Haldon: The Eastern Roman Empire of the 7th century is one of the few cases in which a complex state was deliberately simplified. It is commonly said that internal strife, external attacks by "barbarians", climate change and epidemics threatened the empire until it stabilized thanks to a few wise rulers and historical coincidences. However, a closer look at environmental data and other sources shows that farmers responded to climate change by introducing new crops, the state responding to territorial and income losses by other taxation, reorganizing the military and even the elites. As a result, the citizens identified more than before with the state. The environmental threat has actually contributed to the continuation of the Byzantine state.

SPIEGEL: Did people ever think in pre-modern times that they could have triggered environmental changes themselves?

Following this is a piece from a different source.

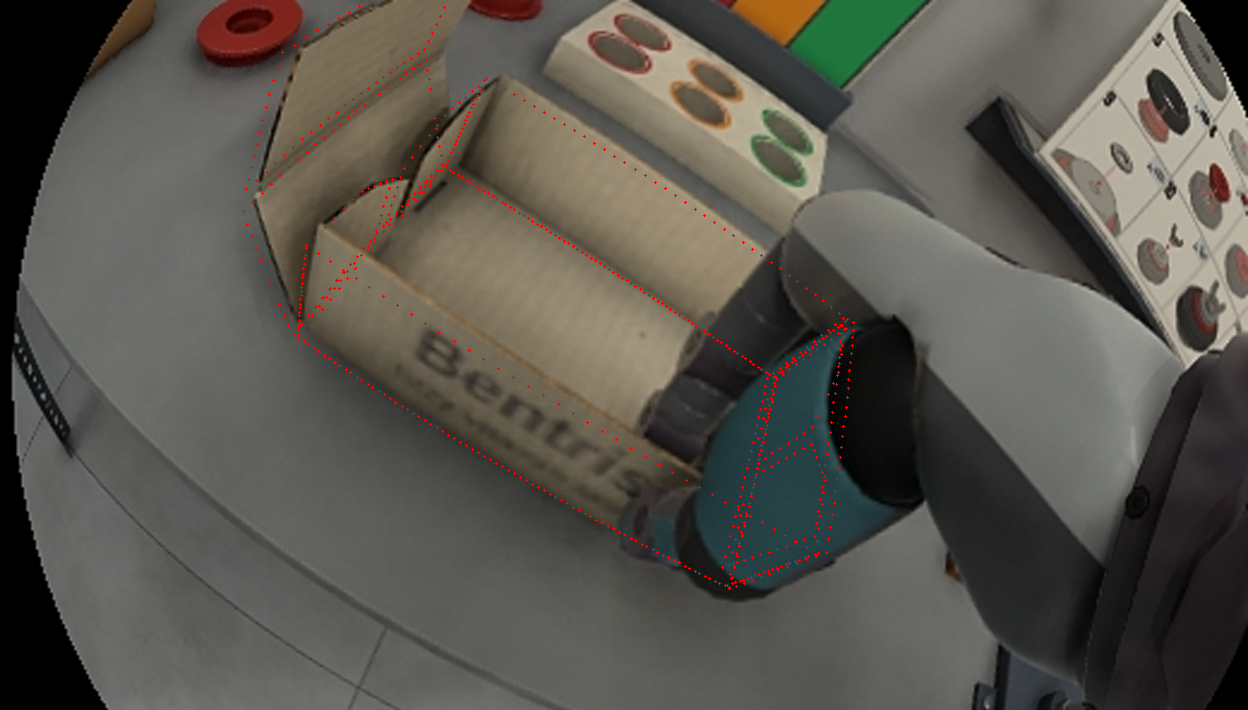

Haldon: There are hardly any hints. However, documents sometimes read complaints that the state or a landowner has ordered innovations that would have led to the lack of certain crops or - for example, dams - to poor water distribution. Each case is different, depending on the world of thought of the epoch, but economic-social feedback effects are as good as ever.

SPIEGEL: What can we learn from historical explanations for the present?

Haldon: Politicians have often misjudged the complexity of previous interactions between society and the environment. This then led to bad strategy and bad planning. The UN has announced sustainability goals, including for cities and societies. Insights from the past can certainly contribute to current discussions, even improving the assessment of risks. For example, a research group recently noted that Israel's north coast was hit by a massive tsunami in the 6th century. As the Israeli government learned, it has included appropriate scenarios in its contingency plans and has also begun to raise public awareness. Our team has specialists in risk and emergency planning - so there is a direct link between our historical research and its potential relevance for today and tomorrow.